A Hägerström solo se le ocurrió una expresión para describir el despacho: poco policial. Se preguntó de dónde había sacado Torsfjäll tiempo para trabajar durante los últimos veinticinco años. Además, el comisario había pegado tantas fotos de hijos y nietos en las paredes que uno podría pensar que era mormón.
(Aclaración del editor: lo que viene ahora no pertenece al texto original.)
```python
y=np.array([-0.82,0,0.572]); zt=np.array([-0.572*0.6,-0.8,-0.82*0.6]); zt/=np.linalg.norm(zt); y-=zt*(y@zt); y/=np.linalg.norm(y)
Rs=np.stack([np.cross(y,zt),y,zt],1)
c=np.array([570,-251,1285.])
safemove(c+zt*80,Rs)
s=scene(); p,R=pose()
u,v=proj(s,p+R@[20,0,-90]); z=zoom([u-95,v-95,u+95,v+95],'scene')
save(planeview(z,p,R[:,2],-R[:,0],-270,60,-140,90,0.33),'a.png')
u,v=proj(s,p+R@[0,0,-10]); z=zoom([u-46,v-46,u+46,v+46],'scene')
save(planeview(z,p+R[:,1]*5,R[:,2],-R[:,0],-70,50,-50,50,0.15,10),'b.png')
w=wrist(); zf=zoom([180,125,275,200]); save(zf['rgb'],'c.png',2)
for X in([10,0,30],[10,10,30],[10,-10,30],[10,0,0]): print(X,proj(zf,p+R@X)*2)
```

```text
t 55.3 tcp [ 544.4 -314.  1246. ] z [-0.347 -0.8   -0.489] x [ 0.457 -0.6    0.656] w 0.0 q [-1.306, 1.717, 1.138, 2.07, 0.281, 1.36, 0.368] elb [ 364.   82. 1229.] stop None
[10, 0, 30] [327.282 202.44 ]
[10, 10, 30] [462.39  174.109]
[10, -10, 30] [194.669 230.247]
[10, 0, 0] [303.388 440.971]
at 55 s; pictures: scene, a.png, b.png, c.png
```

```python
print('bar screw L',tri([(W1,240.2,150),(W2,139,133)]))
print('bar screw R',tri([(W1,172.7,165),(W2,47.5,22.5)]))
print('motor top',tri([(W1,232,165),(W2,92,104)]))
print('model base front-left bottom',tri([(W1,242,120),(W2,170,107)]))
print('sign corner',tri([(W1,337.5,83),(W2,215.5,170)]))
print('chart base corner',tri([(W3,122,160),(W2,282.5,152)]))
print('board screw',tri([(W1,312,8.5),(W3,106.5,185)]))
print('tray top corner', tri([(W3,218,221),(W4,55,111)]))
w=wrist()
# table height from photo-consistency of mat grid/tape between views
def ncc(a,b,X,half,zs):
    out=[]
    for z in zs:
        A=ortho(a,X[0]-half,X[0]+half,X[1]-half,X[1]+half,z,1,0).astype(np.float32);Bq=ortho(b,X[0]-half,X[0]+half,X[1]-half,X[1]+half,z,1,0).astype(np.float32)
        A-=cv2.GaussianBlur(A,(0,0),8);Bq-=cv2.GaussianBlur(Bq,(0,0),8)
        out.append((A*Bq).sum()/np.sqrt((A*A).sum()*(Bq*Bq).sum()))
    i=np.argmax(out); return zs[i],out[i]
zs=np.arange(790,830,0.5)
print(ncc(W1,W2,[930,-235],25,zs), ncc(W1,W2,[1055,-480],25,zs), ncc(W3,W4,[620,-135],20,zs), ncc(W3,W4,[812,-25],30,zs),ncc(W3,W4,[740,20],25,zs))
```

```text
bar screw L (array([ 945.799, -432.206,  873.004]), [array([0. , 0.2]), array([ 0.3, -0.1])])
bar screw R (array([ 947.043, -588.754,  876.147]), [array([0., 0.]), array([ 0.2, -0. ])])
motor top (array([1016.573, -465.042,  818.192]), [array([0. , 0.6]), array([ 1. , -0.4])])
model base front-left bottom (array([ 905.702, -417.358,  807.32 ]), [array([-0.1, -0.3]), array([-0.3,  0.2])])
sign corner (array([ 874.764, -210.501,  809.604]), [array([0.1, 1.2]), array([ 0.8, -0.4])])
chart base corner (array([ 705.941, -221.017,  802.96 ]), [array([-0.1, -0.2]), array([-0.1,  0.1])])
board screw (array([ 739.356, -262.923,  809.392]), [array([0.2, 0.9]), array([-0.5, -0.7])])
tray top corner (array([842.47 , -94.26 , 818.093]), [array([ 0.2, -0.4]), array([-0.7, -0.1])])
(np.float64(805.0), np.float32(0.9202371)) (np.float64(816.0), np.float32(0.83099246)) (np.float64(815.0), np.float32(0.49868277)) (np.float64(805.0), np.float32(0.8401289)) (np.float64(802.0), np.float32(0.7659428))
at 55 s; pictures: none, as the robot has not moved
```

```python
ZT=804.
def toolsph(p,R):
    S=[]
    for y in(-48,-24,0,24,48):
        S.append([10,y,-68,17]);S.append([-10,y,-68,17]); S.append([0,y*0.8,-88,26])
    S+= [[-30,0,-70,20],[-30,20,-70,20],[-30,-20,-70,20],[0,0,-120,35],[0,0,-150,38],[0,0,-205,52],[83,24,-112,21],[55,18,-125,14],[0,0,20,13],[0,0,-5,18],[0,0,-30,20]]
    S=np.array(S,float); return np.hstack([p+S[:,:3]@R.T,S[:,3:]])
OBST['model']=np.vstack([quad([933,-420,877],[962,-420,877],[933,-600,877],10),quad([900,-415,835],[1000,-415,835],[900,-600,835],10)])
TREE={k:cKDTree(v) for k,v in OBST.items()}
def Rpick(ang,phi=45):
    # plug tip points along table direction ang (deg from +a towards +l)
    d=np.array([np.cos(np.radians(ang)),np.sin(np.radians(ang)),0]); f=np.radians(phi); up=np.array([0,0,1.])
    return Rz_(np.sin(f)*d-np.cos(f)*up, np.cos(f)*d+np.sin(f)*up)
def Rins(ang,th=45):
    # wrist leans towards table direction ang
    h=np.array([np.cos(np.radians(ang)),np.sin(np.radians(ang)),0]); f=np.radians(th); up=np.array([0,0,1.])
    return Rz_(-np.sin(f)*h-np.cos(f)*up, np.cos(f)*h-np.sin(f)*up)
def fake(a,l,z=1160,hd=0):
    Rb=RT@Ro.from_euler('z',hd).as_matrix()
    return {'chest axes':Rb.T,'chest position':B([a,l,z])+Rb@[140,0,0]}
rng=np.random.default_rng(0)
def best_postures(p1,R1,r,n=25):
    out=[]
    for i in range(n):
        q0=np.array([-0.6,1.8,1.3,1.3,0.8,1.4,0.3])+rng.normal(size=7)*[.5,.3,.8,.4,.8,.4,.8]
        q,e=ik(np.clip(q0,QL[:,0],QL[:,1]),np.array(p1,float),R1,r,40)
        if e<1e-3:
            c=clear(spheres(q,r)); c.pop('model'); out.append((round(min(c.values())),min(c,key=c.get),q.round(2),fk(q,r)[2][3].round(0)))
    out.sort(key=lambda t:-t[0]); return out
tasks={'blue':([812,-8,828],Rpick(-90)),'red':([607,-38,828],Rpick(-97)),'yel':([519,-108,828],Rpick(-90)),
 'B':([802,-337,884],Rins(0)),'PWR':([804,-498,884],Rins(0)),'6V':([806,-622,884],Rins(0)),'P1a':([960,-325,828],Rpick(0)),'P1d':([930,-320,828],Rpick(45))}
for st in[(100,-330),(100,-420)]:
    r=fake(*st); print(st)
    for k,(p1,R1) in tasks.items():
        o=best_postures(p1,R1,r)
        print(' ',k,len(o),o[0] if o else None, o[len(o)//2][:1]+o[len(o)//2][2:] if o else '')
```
Torsfjäll interrumpió su escrutinio.

—Bienvenido. Siéntate, por favor. Son guapos, ¿eh?

—Claro que sí. ¿Cuántos tienes? —Hägerström lo preguntó a pesar de haber calculado ya la respuesta.

—Son siete. Y además he hecho de canguro para todos.

—Qué bien.

Hägerström se sentó. El respaldo de la silla chirrió cuando se echó hacia atrás.

El escritorio de Torsfjäll estaba vacío salvo por un documento que se encontraba delante de él. Unos rayos de sol entraban por la ventana. Hägerström notó que no había ni una sola mota de polvo que destellara en la luz.